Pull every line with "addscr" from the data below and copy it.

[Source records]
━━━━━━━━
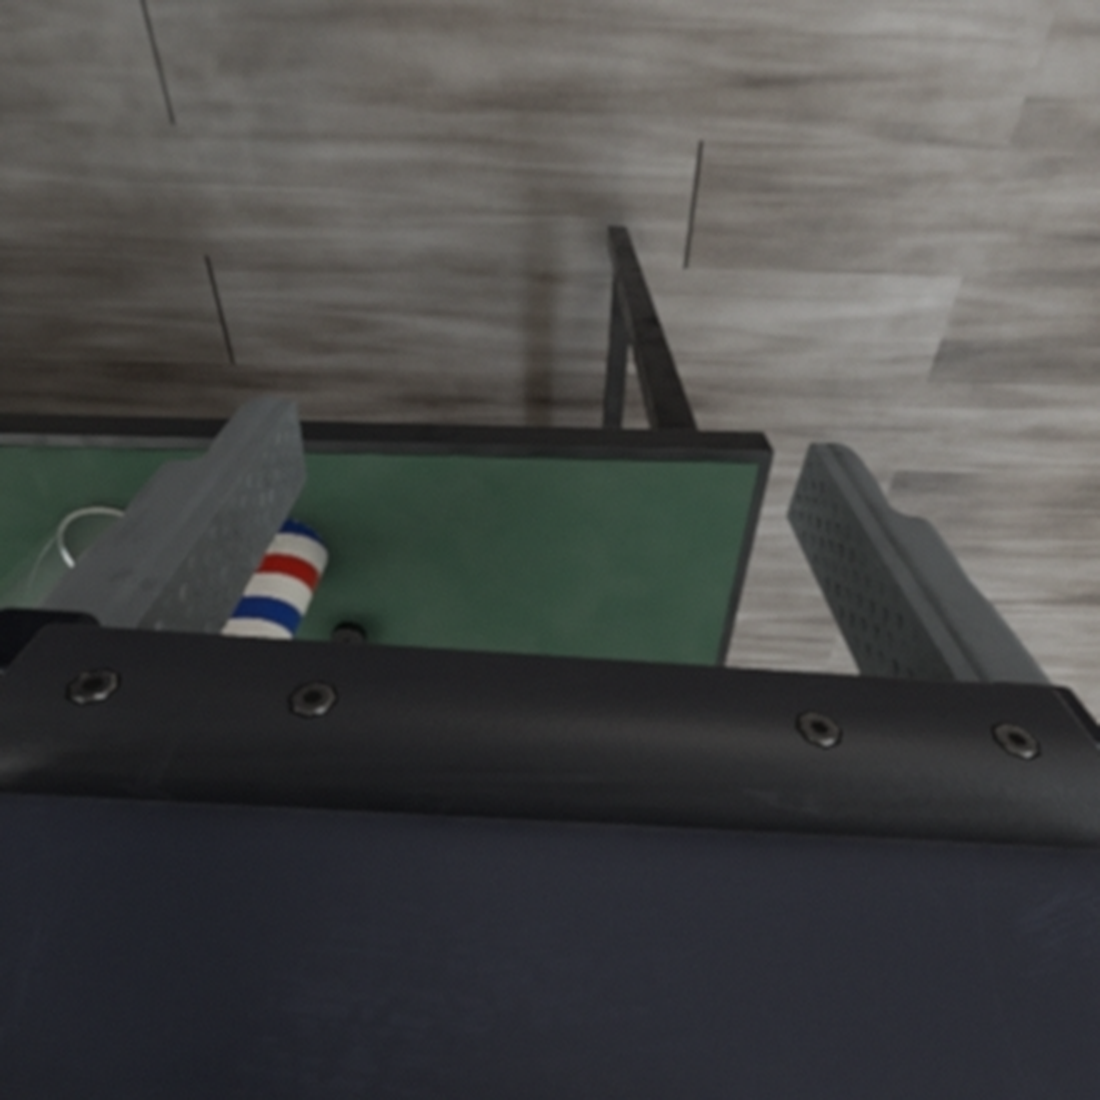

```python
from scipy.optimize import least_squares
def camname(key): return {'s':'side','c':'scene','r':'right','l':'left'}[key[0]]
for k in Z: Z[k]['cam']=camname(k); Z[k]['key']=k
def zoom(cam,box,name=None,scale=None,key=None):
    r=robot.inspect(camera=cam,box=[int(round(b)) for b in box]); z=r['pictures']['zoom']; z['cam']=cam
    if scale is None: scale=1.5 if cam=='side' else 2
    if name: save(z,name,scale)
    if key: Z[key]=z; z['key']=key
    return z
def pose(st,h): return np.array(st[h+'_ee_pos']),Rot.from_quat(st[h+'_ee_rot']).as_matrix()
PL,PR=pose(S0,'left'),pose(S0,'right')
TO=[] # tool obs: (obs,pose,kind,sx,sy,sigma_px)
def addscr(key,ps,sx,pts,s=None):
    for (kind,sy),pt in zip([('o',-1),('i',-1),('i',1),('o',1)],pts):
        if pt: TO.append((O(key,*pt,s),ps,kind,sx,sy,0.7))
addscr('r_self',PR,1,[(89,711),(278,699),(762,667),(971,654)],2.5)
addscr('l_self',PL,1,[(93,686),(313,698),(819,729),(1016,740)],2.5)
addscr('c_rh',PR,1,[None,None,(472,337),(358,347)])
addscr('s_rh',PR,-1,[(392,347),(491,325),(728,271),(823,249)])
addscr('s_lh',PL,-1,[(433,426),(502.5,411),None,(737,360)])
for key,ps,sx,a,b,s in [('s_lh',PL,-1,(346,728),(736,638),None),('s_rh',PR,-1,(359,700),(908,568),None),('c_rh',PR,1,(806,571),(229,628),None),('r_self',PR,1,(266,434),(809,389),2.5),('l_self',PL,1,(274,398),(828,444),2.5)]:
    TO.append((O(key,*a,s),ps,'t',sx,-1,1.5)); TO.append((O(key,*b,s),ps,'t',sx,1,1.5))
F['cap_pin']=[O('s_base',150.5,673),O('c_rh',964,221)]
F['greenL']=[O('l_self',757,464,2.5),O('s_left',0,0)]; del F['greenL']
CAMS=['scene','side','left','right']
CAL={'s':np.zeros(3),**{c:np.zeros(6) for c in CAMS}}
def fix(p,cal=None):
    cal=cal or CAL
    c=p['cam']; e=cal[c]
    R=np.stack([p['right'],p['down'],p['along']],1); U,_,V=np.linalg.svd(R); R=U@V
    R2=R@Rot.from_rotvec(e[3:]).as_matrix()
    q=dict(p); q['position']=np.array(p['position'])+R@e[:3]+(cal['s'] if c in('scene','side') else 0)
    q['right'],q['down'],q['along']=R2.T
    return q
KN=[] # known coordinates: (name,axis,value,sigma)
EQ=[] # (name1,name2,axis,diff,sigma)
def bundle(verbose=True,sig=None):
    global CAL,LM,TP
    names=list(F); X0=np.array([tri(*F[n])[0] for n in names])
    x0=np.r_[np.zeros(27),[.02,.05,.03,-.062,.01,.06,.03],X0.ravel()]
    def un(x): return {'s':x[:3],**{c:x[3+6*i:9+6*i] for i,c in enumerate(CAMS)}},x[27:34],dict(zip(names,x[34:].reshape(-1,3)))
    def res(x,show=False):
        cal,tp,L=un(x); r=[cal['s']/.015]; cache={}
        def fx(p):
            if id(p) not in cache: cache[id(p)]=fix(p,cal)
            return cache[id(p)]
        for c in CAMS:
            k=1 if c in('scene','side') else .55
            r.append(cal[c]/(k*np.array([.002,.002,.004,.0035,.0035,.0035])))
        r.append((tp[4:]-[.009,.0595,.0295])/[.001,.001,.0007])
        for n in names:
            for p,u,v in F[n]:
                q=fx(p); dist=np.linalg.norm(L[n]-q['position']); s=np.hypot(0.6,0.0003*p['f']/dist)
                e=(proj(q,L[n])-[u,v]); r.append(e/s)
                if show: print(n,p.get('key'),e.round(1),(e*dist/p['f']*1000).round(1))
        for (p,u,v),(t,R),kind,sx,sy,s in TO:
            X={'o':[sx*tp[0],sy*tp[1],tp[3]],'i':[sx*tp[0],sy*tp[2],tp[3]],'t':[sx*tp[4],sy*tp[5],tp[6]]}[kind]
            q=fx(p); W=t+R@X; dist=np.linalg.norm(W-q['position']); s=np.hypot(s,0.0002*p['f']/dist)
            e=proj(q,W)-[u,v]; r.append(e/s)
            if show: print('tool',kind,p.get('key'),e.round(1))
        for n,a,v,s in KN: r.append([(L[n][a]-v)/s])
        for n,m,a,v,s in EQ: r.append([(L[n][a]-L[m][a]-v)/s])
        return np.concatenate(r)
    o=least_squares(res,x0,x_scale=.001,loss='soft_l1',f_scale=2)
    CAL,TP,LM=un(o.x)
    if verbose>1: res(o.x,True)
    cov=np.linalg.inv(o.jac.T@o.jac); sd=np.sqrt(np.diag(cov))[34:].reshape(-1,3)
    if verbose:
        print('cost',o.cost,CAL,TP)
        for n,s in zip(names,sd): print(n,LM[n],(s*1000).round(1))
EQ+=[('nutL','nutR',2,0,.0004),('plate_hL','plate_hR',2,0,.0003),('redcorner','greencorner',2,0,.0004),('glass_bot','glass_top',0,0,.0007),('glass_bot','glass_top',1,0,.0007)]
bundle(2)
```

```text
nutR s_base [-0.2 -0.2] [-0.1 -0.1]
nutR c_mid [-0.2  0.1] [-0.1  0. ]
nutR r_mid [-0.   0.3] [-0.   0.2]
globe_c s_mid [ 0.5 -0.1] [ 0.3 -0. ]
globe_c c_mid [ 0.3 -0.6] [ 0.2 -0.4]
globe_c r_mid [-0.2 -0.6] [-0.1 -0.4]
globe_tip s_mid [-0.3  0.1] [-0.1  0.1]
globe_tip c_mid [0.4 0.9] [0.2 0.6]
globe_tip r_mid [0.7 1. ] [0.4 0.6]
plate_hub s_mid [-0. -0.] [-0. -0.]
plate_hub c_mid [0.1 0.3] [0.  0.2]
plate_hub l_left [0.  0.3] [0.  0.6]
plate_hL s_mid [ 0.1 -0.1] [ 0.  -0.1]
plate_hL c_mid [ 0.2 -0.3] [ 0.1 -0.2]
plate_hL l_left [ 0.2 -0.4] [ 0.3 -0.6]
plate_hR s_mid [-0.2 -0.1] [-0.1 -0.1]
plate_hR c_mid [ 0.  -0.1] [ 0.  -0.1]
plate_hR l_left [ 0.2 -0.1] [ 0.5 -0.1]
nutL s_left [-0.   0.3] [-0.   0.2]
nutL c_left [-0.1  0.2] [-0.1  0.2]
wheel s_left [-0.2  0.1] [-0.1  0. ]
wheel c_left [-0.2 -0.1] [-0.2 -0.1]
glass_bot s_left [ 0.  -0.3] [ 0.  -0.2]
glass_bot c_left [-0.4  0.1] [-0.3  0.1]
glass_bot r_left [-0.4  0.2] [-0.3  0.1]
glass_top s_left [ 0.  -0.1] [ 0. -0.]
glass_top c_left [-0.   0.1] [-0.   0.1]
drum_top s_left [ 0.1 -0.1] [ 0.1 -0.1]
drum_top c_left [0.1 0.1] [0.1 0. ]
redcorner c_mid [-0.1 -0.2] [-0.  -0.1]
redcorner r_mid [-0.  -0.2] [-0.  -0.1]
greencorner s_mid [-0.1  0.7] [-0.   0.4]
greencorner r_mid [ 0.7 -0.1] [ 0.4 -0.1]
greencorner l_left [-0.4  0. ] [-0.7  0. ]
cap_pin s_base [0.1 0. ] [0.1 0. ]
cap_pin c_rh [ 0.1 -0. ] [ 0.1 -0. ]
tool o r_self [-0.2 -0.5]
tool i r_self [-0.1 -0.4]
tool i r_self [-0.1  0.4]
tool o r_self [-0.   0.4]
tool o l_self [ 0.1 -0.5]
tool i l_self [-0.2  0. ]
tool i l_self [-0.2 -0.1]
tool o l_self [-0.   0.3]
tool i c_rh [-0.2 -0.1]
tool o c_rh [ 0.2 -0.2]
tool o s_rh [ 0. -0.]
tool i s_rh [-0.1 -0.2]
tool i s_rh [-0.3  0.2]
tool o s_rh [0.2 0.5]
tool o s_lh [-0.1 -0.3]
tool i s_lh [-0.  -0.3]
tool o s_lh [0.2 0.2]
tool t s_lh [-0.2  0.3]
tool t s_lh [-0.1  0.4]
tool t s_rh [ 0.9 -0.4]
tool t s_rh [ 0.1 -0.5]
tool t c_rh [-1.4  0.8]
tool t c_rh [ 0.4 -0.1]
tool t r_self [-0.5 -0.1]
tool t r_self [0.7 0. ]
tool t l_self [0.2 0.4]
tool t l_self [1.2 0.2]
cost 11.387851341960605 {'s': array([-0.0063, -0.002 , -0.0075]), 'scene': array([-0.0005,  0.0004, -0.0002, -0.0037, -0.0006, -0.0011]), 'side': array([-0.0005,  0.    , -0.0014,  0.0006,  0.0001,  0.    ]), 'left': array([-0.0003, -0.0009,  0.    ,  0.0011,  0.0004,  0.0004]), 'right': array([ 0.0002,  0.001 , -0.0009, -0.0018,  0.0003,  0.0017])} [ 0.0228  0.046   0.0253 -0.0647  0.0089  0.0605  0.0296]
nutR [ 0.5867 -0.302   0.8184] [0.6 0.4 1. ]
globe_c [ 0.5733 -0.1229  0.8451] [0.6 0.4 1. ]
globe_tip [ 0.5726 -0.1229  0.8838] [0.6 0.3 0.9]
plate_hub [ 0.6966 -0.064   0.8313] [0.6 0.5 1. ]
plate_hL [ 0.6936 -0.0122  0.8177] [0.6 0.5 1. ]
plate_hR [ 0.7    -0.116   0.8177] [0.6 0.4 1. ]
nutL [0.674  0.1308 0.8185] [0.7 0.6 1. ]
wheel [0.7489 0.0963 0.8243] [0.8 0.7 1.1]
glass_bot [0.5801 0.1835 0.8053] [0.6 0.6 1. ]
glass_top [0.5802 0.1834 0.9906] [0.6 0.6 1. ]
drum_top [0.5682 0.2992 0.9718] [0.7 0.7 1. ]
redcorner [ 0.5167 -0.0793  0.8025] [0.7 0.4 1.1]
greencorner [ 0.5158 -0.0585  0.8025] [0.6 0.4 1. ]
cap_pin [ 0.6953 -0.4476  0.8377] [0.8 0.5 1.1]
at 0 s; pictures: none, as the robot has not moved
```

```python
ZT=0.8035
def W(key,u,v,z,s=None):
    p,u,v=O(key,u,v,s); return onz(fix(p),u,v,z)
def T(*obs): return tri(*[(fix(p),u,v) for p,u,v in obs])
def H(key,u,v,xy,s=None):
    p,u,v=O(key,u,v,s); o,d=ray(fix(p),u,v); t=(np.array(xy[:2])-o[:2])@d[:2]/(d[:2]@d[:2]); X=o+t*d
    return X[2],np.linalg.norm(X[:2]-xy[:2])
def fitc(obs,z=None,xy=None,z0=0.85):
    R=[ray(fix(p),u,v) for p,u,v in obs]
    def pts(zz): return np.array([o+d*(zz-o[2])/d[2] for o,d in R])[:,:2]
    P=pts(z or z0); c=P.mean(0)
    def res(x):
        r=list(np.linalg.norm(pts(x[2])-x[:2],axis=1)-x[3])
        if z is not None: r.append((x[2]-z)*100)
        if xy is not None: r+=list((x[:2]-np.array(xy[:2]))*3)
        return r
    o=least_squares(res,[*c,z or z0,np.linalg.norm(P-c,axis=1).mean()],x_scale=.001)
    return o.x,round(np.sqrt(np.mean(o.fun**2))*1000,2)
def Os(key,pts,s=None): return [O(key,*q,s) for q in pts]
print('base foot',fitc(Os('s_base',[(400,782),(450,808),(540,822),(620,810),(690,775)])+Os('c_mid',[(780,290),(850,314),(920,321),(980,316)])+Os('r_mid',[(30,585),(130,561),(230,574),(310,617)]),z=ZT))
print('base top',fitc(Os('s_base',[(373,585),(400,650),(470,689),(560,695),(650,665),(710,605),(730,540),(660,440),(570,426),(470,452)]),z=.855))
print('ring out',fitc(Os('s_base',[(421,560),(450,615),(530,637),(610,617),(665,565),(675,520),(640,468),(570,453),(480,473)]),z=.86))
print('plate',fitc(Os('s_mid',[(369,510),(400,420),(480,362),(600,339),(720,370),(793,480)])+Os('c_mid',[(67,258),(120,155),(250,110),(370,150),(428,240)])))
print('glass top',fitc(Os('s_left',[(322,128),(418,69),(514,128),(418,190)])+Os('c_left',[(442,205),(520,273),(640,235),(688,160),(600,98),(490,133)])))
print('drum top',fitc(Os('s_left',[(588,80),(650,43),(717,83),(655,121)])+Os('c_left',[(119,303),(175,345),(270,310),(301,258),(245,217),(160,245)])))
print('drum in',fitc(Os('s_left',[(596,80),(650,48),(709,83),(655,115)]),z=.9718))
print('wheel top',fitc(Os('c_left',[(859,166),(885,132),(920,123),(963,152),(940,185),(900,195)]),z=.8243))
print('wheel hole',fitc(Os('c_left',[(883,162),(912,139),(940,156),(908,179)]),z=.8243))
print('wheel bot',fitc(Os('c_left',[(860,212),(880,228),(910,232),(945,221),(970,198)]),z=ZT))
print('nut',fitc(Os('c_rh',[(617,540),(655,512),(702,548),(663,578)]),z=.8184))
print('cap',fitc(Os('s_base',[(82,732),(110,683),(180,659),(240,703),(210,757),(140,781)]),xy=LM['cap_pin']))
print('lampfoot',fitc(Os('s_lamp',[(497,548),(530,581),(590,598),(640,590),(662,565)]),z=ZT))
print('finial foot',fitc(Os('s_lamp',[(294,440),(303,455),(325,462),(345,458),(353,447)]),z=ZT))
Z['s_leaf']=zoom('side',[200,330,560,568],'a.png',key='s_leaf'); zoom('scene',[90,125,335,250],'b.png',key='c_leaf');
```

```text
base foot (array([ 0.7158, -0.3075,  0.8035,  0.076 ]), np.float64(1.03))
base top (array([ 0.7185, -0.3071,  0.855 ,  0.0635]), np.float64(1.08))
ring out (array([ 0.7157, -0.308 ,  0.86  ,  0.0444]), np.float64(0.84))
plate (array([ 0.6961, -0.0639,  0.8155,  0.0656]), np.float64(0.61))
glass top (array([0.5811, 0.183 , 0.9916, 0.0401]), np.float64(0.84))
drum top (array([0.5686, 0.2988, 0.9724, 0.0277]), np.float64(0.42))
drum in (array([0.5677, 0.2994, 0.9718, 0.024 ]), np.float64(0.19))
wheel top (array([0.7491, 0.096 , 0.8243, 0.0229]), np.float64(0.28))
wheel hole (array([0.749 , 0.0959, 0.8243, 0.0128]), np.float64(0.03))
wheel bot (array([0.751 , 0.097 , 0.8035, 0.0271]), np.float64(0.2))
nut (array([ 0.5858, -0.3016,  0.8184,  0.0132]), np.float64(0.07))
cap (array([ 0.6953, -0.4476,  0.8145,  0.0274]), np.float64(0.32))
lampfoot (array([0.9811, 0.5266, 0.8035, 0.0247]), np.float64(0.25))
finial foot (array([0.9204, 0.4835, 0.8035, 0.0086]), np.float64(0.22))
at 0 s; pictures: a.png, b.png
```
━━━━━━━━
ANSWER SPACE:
def addscr(key,ps,sx,pts,s=None):
addscr('r_self',PR,1,[(89,711),(278,699),(762,667),(971,654)],2.5)
addscr('l_self',PL,1,[(93,686),(313,698),(819,729),(1016,740)],2.5)
addscr('c_rh',PR,1,[None,None,(472,337),(358,347)])
addscr('s_rh',PR,-1,[(392,347),(491,325),(728,271),(823,249)])
addscr('s_lh',PL,-1,[(433,426),(502.5,411),None,(737,360)])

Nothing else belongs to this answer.